On a more positive note, Holden and Dario’s research on this issue gave me a much better understanding about how the regression would work and how it could suggest that GWWC should be putting more emphasis on evaluating individual charities, relative to relying on (appropriately adjusted) cost-effectiveness estimates.
Demanding a bounded utility function seems like a horrible idea. For starters it violates our expectation of independence for causally isolated universes. In other words the utility of both universe A and B existing isn’t the sum of the utility of A existing and B existing.
Besides, intuitively if you were really offered with perfect confidence a bet with a 99.99...90% chance of winning you a dollar but if you lose all the souls in the world will burn in hell forever do you really think it would be a worthwhile bet to take?
What is bad about Pascal’s mugging isn’t the existence of arbitrarily bad outcomes, it’s the existence of arbitrarily bad expectations. What we really want is that the integral of utility relative to the probability measure is never infinite. This is a much more reasonable condition. In other words utility should be L1 integrabale with respect to your prior probability distribution (and as long as you never condition on events of probability 0 this property persists).
Just how many nines do those ellipses represent? That’s kind of important! I mean, if there is enough nines then the value of the dollar easily outweighs the risk and your intuition is deceiving you. Consider for example:
Given the information I currently have there is some non zero chance that I am wrong about the origin of the universe. It could be that there really is a God that will punish us with eternity in hell if we have the wrong belief about Him. A friendly superintelligence has a reasonable chance of figuring this out for us and telling us the Good News. Me having an extra dollar produces a non-zero increase in the probability that we create an AI. Multiplying non-zero chances together gives other nonzero chances. For any given probability of eternities in hell there is a number of nines such that (100 − 99.99#{n * “9”}90)% is a lower probability of eternities in hell.

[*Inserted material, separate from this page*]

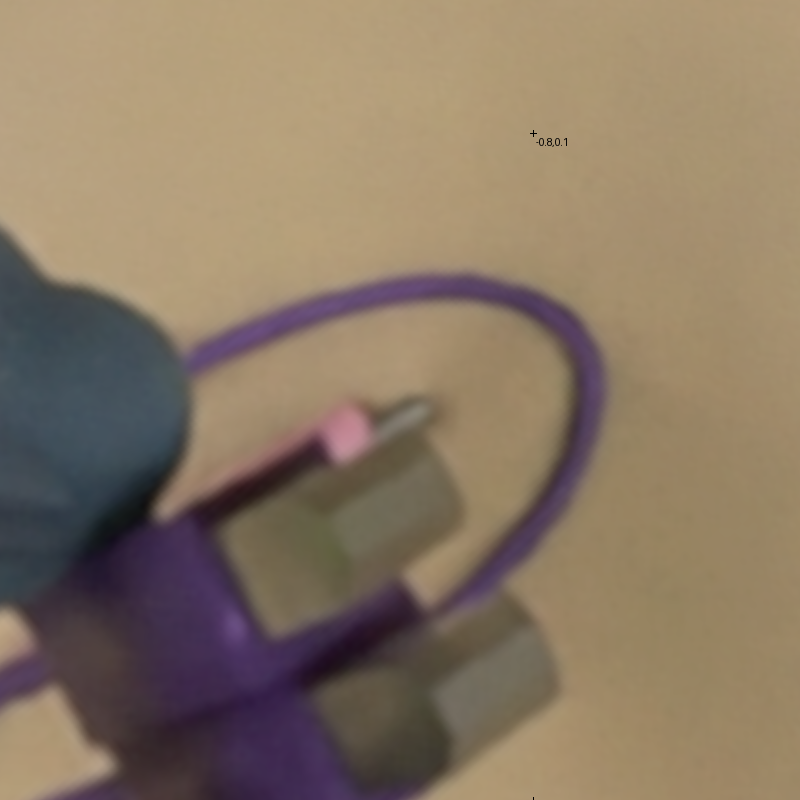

Moral of this story: Be careful when throwing not-quite-infinities around to prove a point. Not-quite-infinities @#$% things up almost as much as infinities.

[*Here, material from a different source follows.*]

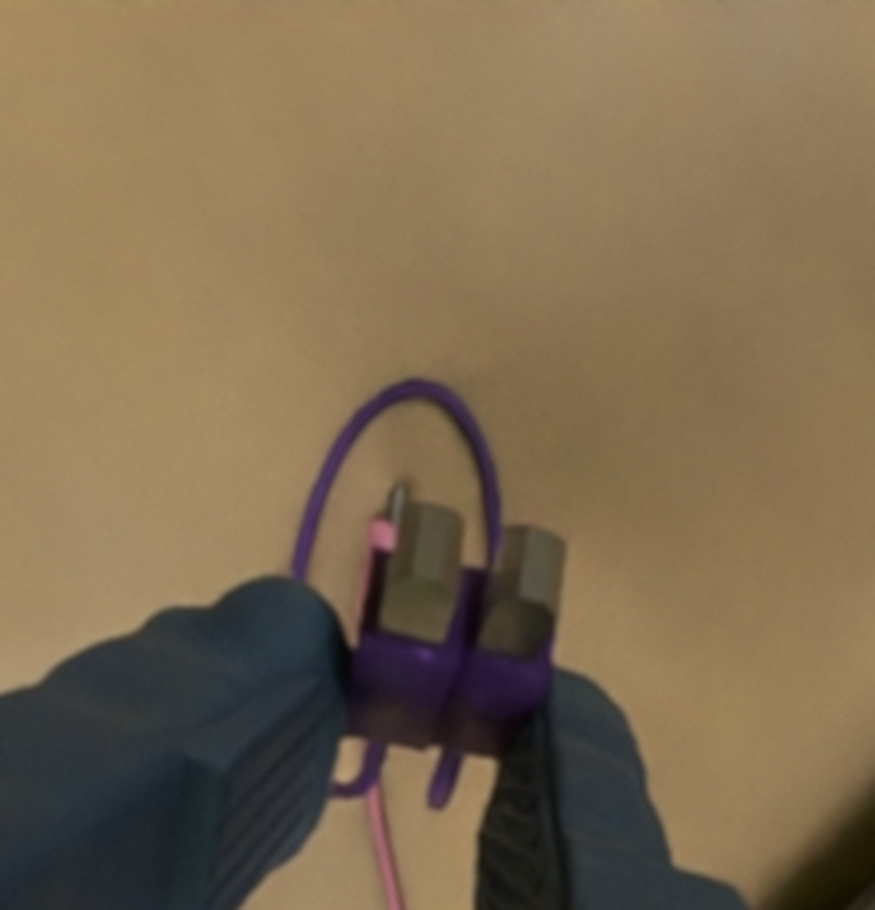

While I genuinely appreciate how implausible it is to consider that bet worthwhile, there is a flipside. See the The LIfespan Dilemma. The point is that people have inconsistent preferences here, so it is easy to find intuitive counterexamples to any position one could take. I find the bounded approach to be the least of all evils.

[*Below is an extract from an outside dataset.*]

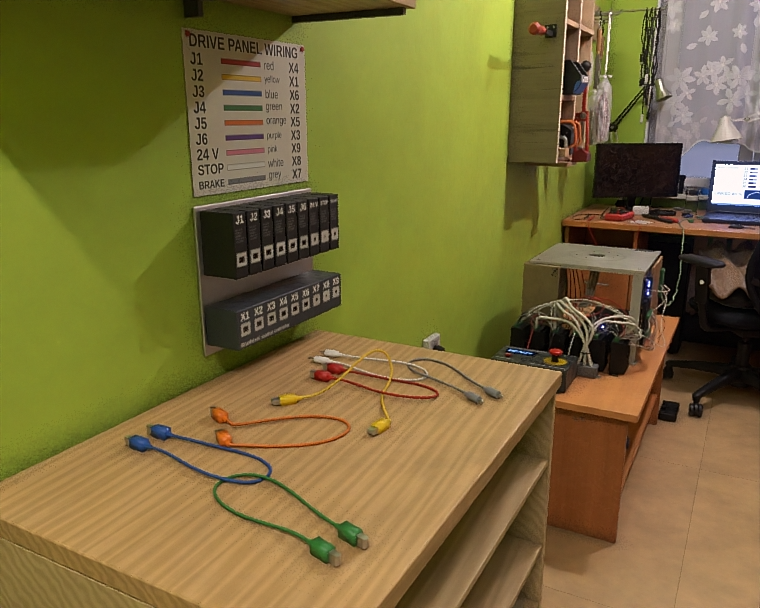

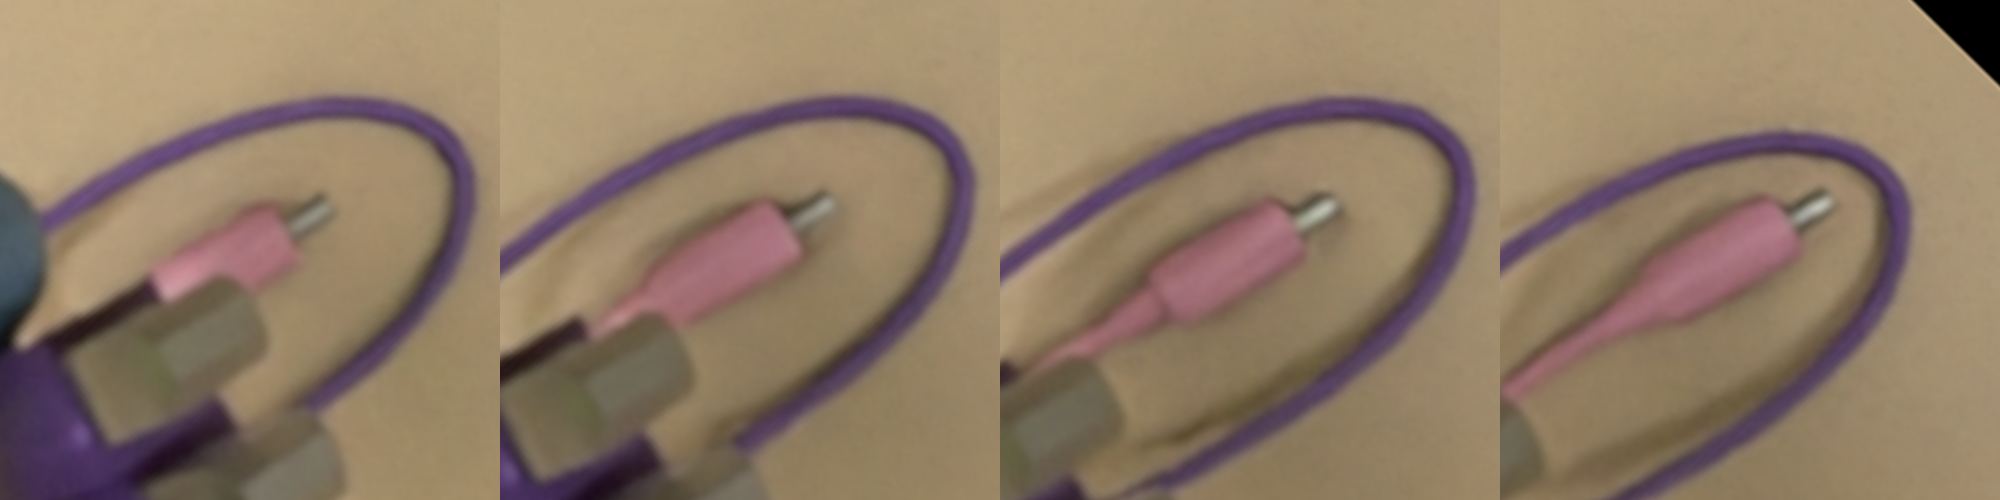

It is actually pretty hard to achieve this. Consider a sequence of lives L1, L2, etc. such that (i) the temporary quality of each life increases over time in each life, and increases at the same rate, (ii) the duration of the lives in the sequence is increasing and approaching infinity, (iii) the utility of each lives in the sequence is approaching infinity. And now consider an infinitely long life L whose temporary quality increases at the same rate as L1, L2, etc. Plausibly, L is better than L1, L2, etc. This means L has a value which exceeds any finite value, and it means you will take any chance of L, no matter how small, to any of the Li, no matter how certain it would be. When choosing among different available actions which may lead to some of these lives, you would, in practice, consider only the chance of getting an infinitely long life, turning to other considerations only to break ties. Upshot: weak background assumptions + unbounded utility function --> obsessing over infinities, neglecting finite considerations except to break ties.
To be clear, the background assumptions are: that L, L1, L2, etc. are alternatives you could reasonably have non-zero probability in; that L is better than L1, L2, etc.; normal axioms of decision theory.
(You may also consider a variation of this argument involving histories of human civilization, rather than lives.)